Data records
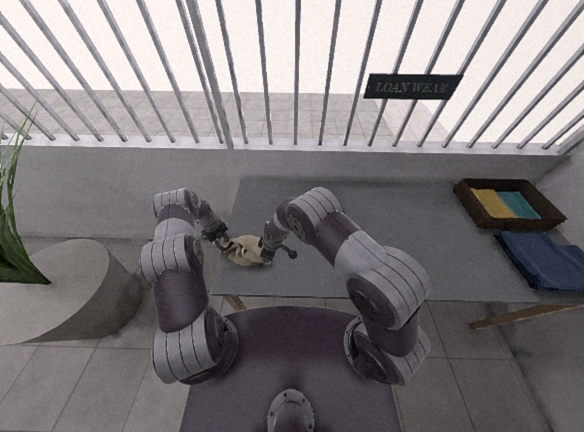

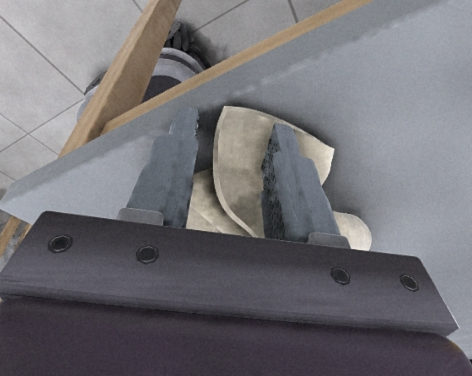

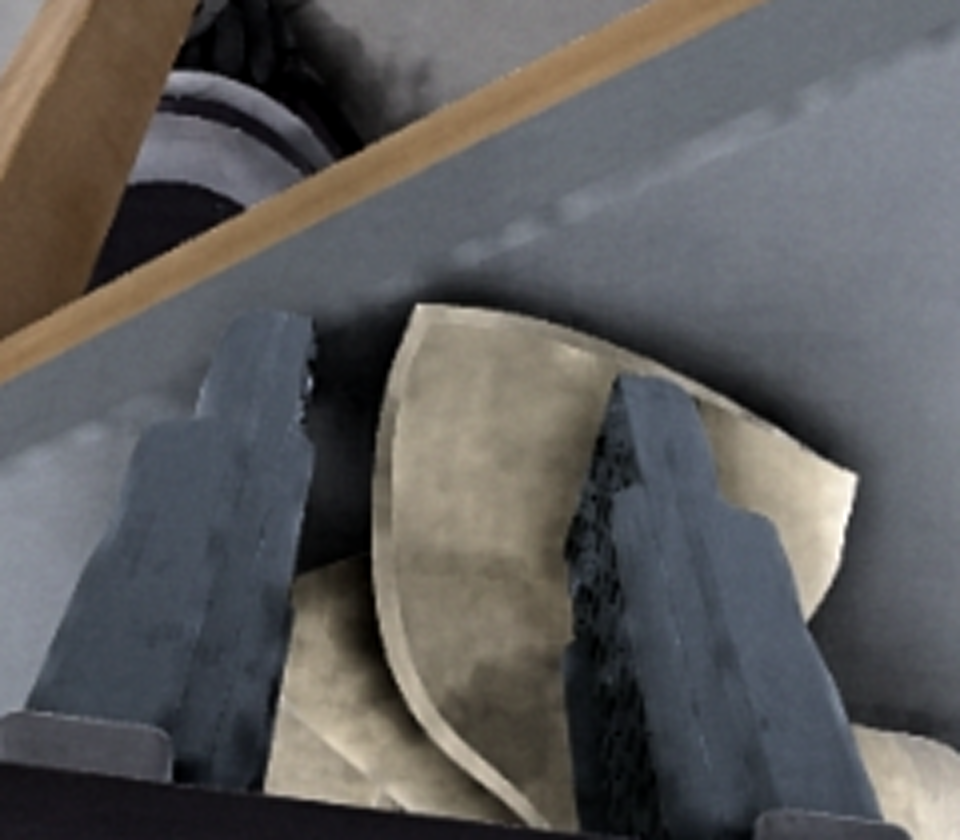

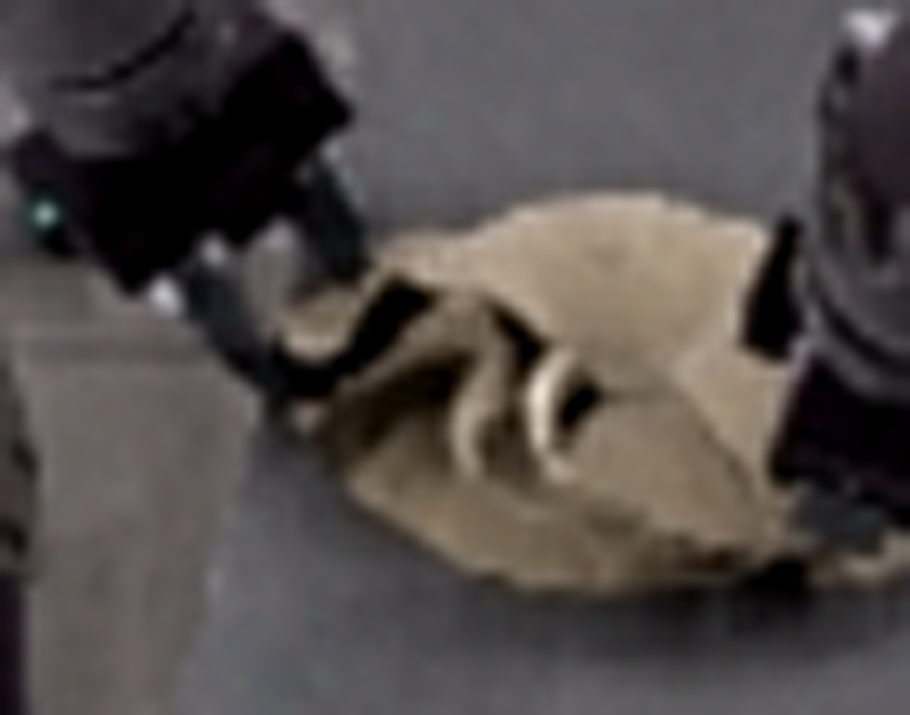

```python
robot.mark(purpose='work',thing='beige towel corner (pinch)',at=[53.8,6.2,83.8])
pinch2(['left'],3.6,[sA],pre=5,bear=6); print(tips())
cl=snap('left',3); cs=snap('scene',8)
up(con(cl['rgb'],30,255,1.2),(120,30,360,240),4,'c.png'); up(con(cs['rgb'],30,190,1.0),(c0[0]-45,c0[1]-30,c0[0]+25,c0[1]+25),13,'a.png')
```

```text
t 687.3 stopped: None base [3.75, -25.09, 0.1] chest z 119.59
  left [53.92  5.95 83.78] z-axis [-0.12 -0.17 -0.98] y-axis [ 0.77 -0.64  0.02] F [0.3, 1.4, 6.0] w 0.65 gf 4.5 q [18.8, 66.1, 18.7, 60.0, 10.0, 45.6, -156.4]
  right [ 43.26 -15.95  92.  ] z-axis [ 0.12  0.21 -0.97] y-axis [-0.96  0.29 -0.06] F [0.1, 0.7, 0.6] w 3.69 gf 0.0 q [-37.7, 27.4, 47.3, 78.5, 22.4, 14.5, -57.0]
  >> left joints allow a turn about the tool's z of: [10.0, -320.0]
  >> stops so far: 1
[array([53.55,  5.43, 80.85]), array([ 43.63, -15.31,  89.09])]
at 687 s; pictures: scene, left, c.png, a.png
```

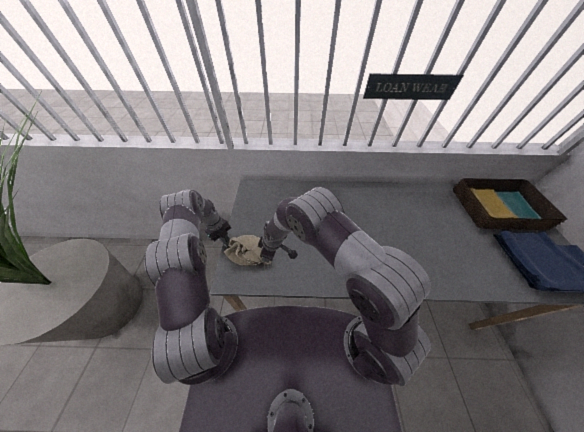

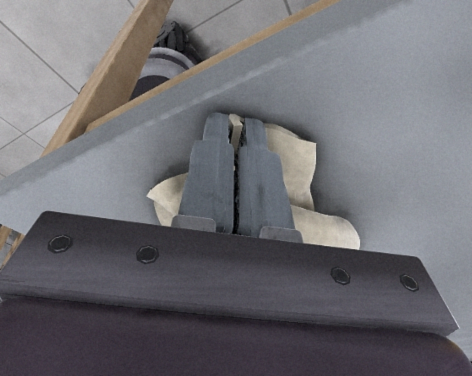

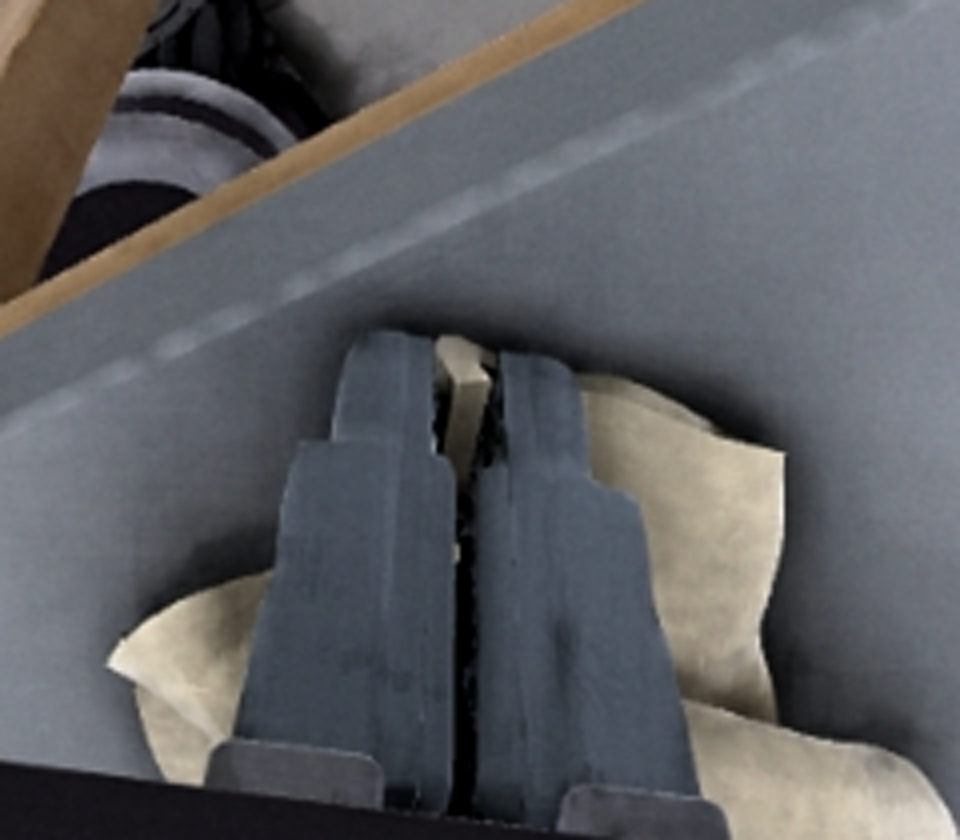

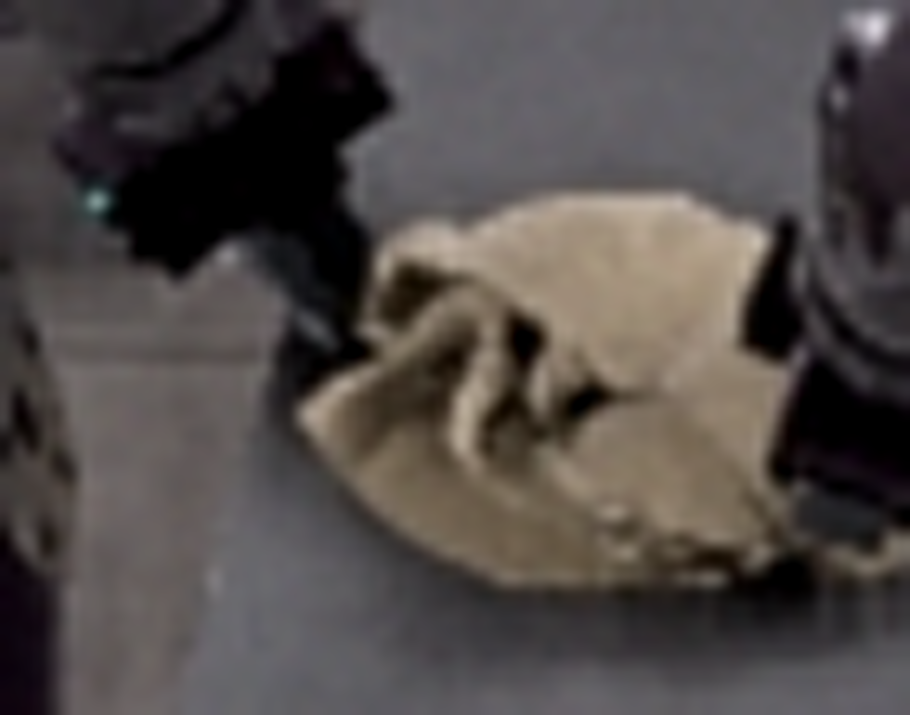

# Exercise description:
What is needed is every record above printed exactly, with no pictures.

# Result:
```python
robot.mark(purpose='work',thing='beige towel corner (pinch)',at=[53.8,6.2,83.8])
pinch2(['left'],3.6,[sA],pre=5,bear=6); print(tips())
cl=snap('left',3); cs=snap('scene',8)
up(con(cl['rgb'],30,255,1.2),(120,30,360,240),4,'c.png'); up(con(cs['rgb'],30,190,1.0),(c0[0]-45,c0[1]-30,c0[0]+25,c0[1]+25),13,'a.png')
```

```text
t 687.3 stopped: None base [3.75, -25.09, 0.1] chest z 119.59
  left [53.92  5.95 83.78] z-axis [-0.12 -0.17 -0.98] y-axis [ 0.77 -0.64  0.02] F [0.3, 1.4, 6.0] w 0.65 gf 4.5 q [18.8, 66.1, 18.7, 60.0, 10.0, 45.6, -156.4]
  right [ 43.26 -15.95  92.  ] z-axis [ 0.12  0.21 -0.97] y-axis [-0.96  0.29 -0.06] F [0.1, 0.7, 0.6] w 3.69 gf 0.0 q [-37.7, 27.4, 47.3, 78.5, 22.4, 14.5, -57.0]
  >> left joints allow a turn about the tool's z of: [10.0, -320.0]
  >> stops so far: 1
[array([53.55,  5.43, 80.85]), array([ 43.63, -15.31,  89.09])]
at 687 s; pictures: scene, left, c.png, a.png
```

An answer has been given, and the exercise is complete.